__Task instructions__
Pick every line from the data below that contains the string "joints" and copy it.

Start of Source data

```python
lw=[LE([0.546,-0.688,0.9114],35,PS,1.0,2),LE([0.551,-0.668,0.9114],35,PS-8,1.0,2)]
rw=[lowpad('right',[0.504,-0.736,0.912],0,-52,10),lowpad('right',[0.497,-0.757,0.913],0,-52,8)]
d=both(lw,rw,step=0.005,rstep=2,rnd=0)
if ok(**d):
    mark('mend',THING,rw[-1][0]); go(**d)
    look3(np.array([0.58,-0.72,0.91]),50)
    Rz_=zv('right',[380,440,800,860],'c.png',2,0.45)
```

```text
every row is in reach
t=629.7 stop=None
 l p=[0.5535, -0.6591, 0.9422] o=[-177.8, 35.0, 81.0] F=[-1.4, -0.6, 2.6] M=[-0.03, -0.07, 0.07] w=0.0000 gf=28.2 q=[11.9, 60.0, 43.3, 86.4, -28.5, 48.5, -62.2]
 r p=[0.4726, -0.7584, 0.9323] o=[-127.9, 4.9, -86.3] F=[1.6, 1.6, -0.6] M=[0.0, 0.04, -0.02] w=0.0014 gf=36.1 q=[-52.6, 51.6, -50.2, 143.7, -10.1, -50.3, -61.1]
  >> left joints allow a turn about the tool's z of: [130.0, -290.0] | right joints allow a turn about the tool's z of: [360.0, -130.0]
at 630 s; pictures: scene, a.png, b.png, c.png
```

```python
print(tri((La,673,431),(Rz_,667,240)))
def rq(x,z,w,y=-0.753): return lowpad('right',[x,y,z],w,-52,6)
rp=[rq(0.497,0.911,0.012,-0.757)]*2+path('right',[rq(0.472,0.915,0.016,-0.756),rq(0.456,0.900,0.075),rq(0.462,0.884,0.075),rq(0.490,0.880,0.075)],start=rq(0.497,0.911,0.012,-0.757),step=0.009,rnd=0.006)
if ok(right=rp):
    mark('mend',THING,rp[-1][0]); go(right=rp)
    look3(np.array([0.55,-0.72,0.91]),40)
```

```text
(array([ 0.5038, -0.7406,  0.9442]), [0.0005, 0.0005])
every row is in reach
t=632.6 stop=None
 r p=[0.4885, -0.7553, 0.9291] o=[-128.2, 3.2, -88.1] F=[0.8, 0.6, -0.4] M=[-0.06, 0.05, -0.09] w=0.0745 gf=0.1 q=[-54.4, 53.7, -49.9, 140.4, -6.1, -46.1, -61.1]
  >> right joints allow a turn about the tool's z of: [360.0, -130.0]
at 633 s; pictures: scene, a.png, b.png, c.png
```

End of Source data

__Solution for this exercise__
  >> left joints allow a turn about the tool's z of: [130.0, -290.0] | right joints allow a turn about the tool's z of: [360.0, -130.0]
  >> right joints allow a turn about the tool's z of: [360.0, -130.0]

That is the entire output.